Israel Lipski under the bed

Lipski was tried and sentenced to death, but the trial was dogged with controversy, with claims of anti-Semitism levelled at the Judge and Jury. The then Home Secretary, Henry Matthews, showed apathy towards Lipski’s plight and he was duly hanged at Newgate Prison Yard on the morning of August 21st 1887.

So, was Lipski innocent? Reproduced below is an account of the trial taken from the Southland Times in October 1887 and the reader can decide for themselves.

“The prisoner and his victim (a young married woman named Miriam Angel) lived in the same house in Batty Street, Whitechapel, Lipski occupying a top back room, where he carried on the trade of a manufacturer of walking sticks, having a man and a boy as his assistants. On the morning of the 28th of June the husband of Miriam Angel rose at six, and went to work, leaving his wife in bed. At seven o’clock Lipski let into the house the boy who worked for him, and then went out himself to make some purchases.
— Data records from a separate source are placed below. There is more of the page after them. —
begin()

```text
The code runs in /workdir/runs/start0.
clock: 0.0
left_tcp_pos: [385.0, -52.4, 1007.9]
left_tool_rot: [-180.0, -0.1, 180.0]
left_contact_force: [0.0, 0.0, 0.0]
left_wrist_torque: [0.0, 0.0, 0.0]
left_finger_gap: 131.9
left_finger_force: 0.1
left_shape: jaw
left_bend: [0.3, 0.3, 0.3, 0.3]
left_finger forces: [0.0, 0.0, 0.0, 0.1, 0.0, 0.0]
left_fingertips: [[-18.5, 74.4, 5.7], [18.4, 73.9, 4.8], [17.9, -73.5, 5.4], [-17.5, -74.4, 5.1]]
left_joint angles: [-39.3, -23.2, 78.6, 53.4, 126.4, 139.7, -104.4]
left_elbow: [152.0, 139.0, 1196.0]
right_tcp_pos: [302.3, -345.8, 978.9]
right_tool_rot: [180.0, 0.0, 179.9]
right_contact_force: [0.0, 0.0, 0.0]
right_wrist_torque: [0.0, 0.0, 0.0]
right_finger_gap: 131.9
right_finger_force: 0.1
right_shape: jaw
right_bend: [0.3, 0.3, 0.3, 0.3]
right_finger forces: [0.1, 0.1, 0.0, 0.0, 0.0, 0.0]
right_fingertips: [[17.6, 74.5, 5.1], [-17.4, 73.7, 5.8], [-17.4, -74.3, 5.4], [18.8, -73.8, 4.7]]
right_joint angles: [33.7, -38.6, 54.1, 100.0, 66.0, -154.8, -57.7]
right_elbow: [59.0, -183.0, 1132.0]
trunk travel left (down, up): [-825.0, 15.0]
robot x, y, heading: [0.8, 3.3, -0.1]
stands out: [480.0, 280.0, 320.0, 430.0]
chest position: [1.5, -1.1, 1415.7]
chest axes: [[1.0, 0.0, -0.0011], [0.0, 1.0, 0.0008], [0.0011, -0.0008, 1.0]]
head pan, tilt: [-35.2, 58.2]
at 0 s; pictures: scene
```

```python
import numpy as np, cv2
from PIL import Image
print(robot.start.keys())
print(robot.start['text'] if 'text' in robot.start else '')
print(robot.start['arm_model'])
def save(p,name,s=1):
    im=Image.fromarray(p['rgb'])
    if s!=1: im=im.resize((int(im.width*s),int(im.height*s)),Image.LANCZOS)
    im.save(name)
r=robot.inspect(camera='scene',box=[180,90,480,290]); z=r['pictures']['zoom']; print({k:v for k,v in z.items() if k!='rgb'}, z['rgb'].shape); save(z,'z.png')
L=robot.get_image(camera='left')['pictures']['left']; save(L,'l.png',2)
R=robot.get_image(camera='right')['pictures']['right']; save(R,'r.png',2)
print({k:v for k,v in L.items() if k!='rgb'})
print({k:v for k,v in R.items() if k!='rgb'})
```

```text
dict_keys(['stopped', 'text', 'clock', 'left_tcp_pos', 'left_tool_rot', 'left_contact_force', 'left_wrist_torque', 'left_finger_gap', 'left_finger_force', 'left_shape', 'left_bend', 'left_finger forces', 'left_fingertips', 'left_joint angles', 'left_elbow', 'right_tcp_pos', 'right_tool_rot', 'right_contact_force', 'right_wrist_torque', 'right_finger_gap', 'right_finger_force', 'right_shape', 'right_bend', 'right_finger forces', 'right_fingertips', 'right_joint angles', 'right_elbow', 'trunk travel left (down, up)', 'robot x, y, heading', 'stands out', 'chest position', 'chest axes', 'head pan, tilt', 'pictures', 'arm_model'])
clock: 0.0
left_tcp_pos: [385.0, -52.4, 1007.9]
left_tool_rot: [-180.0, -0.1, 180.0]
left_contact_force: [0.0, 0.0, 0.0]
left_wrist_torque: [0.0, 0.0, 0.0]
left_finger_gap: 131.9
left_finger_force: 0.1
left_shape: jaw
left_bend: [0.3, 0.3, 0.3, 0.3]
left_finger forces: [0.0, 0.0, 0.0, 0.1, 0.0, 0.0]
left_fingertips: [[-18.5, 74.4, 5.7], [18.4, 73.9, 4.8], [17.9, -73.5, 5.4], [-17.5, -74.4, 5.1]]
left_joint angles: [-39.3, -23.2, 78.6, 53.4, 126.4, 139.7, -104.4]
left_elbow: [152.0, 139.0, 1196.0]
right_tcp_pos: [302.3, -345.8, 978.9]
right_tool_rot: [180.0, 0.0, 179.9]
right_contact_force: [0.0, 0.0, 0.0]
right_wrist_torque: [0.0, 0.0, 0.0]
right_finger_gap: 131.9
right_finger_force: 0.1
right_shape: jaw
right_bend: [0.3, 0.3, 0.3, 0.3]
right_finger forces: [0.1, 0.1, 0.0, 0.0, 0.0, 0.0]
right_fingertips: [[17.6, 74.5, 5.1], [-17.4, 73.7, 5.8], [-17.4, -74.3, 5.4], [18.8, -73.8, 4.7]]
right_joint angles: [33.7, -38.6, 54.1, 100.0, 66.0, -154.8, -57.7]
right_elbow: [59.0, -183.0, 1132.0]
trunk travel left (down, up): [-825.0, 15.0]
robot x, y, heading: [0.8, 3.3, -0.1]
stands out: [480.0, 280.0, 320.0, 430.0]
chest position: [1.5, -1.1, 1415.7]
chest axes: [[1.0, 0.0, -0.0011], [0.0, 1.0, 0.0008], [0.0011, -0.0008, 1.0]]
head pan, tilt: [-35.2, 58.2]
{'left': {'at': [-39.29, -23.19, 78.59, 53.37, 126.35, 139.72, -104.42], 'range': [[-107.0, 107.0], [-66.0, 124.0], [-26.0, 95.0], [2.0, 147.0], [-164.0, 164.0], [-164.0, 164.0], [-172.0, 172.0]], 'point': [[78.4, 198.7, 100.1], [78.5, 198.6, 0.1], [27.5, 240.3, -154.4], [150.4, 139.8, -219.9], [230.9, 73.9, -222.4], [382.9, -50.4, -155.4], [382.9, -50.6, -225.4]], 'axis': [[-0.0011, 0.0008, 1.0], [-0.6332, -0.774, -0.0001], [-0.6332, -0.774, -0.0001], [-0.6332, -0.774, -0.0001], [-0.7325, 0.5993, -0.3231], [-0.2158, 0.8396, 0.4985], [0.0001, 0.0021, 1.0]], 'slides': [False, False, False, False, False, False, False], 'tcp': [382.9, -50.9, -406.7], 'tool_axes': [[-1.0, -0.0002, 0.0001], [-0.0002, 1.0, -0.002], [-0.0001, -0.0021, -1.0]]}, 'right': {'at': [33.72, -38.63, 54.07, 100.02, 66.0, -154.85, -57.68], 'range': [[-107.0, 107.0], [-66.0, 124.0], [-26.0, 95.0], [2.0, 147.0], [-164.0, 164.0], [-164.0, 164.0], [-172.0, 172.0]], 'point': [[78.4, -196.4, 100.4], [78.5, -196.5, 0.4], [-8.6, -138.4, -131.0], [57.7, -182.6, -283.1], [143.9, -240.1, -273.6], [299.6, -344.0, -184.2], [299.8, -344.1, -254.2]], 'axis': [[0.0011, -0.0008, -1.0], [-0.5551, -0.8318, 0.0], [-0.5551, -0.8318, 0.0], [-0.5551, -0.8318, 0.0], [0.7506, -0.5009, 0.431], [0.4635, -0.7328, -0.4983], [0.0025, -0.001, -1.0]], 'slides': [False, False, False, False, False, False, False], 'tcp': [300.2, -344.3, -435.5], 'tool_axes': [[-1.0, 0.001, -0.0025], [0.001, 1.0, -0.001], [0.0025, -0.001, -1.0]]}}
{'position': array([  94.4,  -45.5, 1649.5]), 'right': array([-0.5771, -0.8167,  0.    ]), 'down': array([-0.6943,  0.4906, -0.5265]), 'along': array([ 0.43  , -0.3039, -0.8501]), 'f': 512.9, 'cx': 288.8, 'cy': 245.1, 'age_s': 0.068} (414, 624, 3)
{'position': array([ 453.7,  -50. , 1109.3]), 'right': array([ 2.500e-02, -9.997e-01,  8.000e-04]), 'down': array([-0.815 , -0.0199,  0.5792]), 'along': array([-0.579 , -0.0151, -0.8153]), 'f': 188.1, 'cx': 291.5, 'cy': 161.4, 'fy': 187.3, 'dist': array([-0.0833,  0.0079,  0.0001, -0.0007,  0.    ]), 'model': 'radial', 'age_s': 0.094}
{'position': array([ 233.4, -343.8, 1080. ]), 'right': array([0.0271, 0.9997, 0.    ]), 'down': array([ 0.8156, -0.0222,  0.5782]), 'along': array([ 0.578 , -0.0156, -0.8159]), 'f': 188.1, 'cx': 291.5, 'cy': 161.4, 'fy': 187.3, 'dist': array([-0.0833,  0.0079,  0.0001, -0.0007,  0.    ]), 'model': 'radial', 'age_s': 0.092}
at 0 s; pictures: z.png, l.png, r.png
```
Among these was an ounce of nitric acid or aqua Fortis, which he procured from an oilman in Backchurch Lane. About nine o’clock Lipski asked his landlady to fetch him some coffee, it was duly brought but Lipski was not in his room, and on the landlady calling upstairs to him the boy replied that his master was not there. The theory of the prosecution was that just about this time Lipski had entered the room where Miriam Angel was in bed.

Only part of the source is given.